Friday, 26 de April de 2024 ISSN 1519-7670 - Ano 24 - nº 1285

A importância da análise

CIRCO DA RENÚNCIA

No dia seguinte à renúncia de Antônio Carlos Magalhães, dois jornais brasileiros ? Correio Braziliense e o Estado de S.Paulo ? brindaram seus leitores com informações precisas sobre o fenômeno do carlismo na Bahia.

O Correio Braziliense, em brilhante artigo do cientista político baiano Joviniano Neto, analisa com precisão a força do carlismo. No texto, o cientista demonstra, por A mais B, o que sempre se procurou esconder da opinião pública brasileira: a liderança de ACM na Bahia não é a unanimidade que se apregoa país afora. Os seguidores do carlismo representam menos de 1/3 do eleitorado baiano, e o analista comprova isso com números extraídos das eleições majoritárias de 1986, 1990, 1994 e 1998 e da última eleição municipal em Salvador.

Já o Estadão apresenta um histórico da carreira política de ACM, demonstrando em narrativa cronológica como foi a construção do poder do carlismo na Bahia, que se aproveitou competentemente das três vezes em que foi alçado pelos militares aos cargos de prefeito da capital e de governador, este por duas vezes. O histórico apresenta as três grandes tragédias pessoais de ACM: o suicídio do genro, o suicídio da filha e a morte súbita de Luiz Eduardo, o filho escolhido para sucedê-lo na política. O único fato histórico não-citado é a destruição do Jornal da Bahia por asfixia comercial, imposta por ACM e seus seguidores. O mesmo processo que impõe hoje ao jornal A Tarde, fato mencionado pelo Estadão. Mas a tarefa agora é difícil: vivemos numa democracia, ao contrário dos anos 70, além do processo de privatização das telefônicas e da globalização.

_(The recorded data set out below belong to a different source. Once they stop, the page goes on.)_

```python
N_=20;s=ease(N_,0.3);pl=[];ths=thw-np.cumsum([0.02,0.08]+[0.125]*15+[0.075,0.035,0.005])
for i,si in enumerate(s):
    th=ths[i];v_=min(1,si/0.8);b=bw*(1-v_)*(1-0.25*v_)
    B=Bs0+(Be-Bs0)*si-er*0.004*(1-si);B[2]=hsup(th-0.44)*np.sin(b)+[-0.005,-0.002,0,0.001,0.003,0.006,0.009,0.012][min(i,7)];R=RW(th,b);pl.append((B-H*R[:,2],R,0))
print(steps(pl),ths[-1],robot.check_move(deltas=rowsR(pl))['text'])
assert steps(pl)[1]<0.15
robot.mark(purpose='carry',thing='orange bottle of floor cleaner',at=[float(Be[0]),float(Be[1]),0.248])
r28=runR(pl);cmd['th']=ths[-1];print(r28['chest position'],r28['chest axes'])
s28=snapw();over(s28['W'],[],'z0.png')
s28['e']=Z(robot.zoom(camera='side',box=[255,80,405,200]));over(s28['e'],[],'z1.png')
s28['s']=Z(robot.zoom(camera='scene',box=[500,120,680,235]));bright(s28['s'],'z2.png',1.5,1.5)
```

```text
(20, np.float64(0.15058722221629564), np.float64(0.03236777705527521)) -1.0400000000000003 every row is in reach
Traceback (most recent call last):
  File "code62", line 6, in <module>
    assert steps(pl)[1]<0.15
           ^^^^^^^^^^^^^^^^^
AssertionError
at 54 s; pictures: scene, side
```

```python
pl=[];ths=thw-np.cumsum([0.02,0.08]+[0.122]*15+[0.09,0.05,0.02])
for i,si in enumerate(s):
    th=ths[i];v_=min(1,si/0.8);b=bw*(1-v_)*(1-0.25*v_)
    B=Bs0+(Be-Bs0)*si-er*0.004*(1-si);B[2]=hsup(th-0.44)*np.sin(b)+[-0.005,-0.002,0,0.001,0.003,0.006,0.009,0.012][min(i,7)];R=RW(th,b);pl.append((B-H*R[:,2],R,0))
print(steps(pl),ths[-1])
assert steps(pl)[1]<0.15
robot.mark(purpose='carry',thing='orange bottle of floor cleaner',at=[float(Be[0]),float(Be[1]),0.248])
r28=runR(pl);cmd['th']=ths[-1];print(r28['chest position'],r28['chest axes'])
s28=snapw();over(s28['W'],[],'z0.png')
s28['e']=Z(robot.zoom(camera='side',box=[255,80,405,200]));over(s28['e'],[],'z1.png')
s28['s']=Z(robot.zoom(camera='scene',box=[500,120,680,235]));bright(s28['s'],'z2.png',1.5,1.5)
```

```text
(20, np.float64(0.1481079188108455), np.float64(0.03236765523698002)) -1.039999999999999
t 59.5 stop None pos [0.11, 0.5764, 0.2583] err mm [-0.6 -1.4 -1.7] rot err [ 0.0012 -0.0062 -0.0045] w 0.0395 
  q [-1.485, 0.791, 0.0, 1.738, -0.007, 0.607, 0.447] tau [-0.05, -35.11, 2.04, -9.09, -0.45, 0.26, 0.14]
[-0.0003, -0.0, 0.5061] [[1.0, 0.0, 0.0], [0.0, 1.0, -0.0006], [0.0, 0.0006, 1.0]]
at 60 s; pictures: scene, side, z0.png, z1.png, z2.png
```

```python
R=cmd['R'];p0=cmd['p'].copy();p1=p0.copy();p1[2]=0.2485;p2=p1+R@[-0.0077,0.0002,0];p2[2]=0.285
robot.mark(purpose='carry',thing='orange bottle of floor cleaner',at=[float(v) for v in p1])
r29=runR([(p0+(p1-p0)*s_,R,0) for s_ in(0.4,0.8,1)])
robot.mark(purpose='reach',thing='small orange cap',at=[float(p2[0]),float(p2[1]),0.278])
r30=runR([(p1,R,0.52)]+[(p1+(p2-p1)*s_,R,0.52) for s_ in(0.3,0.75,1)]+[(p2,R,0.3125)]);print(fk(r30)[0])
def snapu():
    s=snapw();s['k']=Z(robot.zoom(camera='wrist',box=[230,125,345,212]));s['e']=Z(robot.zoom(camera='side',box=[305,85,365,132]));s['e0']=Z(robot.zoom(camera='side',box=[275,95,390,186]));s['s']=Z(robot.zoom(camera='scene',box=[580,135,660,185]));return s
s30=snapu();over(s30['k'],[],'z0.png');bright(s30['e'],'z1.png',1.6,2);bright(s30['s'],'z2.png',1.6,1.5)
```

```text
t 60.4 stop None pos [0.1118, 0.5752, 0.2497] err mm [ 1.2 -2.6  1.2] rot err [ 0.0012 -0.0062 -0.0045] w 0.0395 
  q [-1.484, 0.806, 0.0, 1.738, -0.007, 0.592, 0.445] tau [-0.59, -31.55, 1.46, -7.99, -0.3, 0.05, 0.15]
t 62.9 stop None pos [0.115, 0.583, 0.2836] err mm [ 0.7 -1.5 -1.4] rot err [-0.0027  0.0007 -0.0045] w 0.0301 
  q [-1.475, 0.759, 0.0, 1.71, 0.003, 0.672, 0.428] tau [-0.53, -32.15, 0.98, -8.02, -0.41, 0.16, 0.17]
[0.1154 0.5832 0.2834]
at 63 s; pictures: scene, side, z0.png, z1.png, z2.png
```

O Estadão trouxe, ainda, um editorial sobre a renúncia considerado um dos mais duros já publicados pelos Mesquita, e uma excelente análise do senador Roberto Freire mostrando que a pesada roda da política continua a girar, só que agora a passos mais rápidos. O Jornal do Brasil publicou a desmoralizada lista da votação secreta, na qual ninguém de bom senso acredita, pois vem sendo levantada por ilações. Ainda no JB, Dora Kramer fez análise corretíssima sobre a renúncia.

O restante da imprensa tratou o assunto de maneira burocrática. Foram unânimes em afirmar que o discurso foi rancoroso, fraco, dirigido ao povo da Bahia.

Na sexta-feira, 1? de junho, o Bom Dia Brasil, da Rede Globo, deu o tom ao não produzir uma linha sobre as duas manifestações ocorridas em Salvador ? uma pró-ACM e outra contra ACM. A imprensa escrita diária decretou o fim da cobertura maciça ao episódio do estupro do painel, cada jornal ao seu estilo. O JB ignorou a manifestação contra ACM, o Estadão noticiou a pró-ACM. O Globo e Correio Braziliense deram as duas manifestações. O Correio, em entrevista da repórter Arlete Salvador com o deputado federal baiano Waldir Pires, foi o único a mencionar que está sendo desconsiderado o parágrafo IV do artigo 55 da Constituição, que prevê, em caso de renúncia de parlamentar, a continuidade do processo. A intenção foi evitar a repetição da manobra dos "Anões do Orçamento". Estadão e Globo trouxeram, ainda, belo artigo de Luis Fernando Verissimo, "A despedida do malandro", uma obra-prima sobre a renúncia.

Em todo o Brasil, quebraram a unanimidade da imprensa os veículos de ACM, e não poderia ser de outra forma: mais uma vez a TV Bahia driblou o manual da Central Globo de Jornalismo com flashes ao vivo da manifestação pró-ACM.

Ao fim de todo esse episódio vale a pena citar trecho de artigo do Luís Nassif, publicado no dia 1? de junho: "Ao embarcar nesse jogo e avalizar cada denúncia de fundo político, sem conferir sua veracidade e sem apontar sua intenção política, deixa-se de fazer jornalismo e se passa a fazer política". No início do episódio do estupro do painel, muita gente agiu assim, mas felizmente a opinião pública recolocou os pingos nos iis e a parcela carlista da mídia recuou e praticou jornalismo consciente, repetindo o episódio das "Diretas Já".

** Crescem os rumores de que a Rede Globo vai punir a TV Bahia, adquirindo sua antiga afiliada baiana, a TV Aratu. Quem afirma é o Informe JB e Cláudio Humberto.